Check out any commission, regulator, PSU board, tribunal or committee, most are headed and manned by IAS officers, serving or retired. And of course, they control the levers of power in government, both at the Centre and in the states, running circles around their political bosses, the way Sir Humphrey Appleby did in the famous BBC TV serial Yes, Minister.
While the IAS is a tightly closed group, it has its cliques, built around different poles. There is the batch bond, the cadre empathy and the parochial interest. Sometimes they work at cross purposes, sometimes they overlap. Remember the era when the "Mallu brigade" dominated in Delhi? That was the time when two powerful officers from Kerala, M K Narayanan as national security advisor and T K A Nair as principal secretary to Prime Minister Manmohan Singh, pulled strings sitting in South Block. The hallmark of their tenure was that every important post in government went to a fellow Keralite. At one point, the foreign secretary, the chief vigilance commissioner, the secretary to the President of India and several secretaries to the Government of India were all Malyalis. Or they belonged to the Kerala cadre, like Vinod Rai, who as CAG has ironically proved to be a thorn in the flesh for the government.

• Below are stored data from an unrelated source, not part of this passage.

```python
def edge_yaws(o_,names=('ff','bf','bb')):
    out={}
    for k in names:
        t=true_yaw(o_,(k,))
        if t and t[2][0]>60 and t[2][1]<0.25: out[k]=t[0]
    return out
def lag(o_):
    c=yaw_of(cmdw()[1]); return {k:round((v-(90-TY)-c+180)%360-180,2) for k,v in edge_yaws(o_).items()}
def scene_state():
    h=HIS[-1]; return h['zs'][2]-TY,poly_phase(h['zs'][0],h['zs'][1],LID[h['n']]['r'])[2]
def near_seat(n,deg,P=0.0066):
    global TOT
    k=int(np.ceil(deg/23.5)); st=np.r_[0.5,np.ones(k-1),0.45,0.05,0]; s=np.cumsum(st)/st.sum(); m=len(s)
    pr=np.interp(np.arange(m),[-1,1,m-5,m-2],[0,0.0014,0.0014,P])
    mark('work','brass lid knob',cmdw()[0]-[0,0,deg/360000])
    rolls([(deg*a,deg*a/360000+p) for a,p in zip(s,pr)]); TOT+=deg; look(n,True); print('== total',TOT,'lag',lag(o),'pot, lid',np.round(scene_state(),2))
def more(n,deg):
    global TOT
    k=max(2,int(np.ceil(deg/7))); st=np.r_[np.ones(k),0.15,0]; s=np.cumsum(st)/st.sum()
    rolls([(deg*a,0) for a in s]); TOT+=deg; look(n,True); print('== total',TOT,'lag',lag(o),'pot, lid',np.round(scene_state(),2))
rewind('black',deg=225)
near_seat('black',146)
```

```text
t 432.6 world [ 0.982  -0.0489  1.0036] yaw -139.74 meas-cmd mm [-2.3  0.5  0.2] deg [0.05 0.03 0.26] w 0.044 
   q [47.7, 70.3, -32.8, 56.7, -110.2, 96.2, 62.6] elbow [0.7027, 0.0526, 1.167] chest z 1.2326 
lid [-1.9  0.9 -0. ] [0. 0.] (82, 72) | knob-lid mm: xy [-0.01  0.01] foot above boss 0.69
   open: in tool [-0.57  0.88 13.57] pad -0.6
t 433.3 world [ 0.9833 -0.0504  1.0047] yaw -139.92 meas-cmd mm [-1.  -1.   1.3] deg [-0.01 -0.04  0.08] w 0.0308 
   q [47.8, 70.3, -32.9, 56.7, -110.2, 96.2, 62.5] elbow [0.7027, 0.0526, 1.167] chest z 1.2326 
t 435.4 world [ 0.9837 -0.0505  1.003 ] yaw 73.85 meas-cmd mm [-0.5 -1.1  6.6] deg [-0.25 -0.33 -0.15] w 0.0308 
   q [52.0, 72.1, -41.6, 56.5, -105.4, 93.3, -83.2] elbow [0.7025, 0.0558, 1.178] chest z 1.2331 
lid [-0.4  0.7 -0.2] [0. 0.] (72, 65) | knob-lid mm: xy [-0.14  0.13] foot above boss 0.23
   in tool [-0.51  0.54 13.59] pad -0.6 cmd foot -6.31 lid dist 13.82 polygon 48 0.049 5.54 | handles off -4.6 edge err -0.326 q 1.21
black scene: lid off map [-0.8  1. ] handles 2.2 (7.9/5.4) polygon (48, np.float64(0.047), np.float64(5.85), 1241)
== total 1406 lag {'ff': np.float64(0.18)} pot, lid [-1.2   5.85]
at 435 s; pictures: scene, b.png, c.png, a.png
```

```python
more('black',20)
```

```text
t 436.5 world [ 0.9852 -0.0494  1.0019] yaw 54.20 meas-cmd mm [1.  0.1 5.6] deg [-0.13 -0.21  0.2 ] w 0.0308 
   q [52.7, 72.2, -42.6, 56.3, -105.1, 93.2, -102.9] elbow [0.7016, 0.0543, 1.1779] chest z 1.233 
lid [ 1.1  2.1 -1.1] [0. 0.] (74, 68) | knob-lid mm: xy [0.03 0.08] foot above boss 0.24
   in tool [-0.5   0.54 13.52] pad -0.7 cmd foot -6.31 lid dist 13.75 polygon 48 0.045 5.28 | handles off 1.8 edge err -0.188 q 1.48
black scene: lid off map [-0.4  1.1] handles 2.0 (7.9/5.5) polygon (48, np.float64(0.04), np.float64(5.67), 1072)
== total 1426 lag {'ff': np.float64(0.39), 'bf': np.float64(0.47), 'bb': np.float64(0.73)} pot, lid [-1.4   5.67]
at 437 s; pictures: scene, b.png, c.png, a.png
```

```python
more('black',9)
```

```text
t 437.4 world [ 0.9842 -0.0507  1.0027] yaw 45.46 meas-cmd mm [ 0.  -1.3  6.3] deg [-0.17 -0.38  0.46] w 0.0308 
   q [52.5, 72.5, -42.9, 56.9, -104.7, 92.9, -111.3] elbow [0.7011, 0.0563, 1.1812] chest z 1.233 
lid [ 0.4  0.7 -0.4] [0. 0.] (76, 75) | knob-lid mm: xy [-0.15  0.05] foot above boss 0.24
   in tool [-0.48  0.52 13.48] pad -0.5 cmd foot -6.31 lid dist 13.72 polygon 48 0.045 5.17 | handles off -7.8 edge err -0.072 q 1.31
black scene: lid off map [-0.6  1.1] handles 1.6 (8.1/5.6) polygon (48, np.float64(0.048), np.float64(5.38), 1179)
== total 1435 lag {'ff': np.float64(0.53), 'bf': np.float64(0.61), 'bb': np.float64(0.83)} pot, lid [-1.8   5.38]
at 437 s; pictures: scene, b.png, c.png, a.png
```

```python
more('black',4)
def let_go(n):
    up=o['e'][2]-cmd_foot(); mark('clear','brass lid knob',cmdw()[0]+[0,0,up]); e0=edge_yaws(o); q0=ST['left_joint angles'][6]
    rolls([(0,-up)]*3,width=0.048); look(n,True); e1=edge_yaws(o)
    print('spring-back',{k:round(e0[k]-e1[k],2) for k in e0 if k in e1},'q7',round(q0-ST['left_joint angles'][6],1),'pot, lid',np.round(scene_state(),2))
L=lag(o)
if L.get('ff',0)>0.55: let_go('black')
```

The rise of the Mallu brigade was particularly resented by the UP clique that has historically dominated the IAS because of sheer intake numbers. Even today, UP tops the recruitment list with 15 per cent of officers hailing from the state, followed by Bihar at 9. 4 per cent. UP is back in the driver's seat today. Both the cabinet secretary, Ajit Kumar Seth, and the PM's new principal secretary, Pulok Chatterjee, belong to the UP cadre.
The special bonds that IAS officers share are believed to be an asset in governance. A phone call to a batch mate or cadre mate can resolve a knotty problem. But they also create vested interests with the IAS using its powerful network to corner goodies for itself. Some of the best housing colonies across the country, built on land parcelled out at concessional rates, belong to the IAS. And in the Capital, one of the most elite schools, located in the heart of the exclusive diplomatic enclave, was started by the IAS for its children.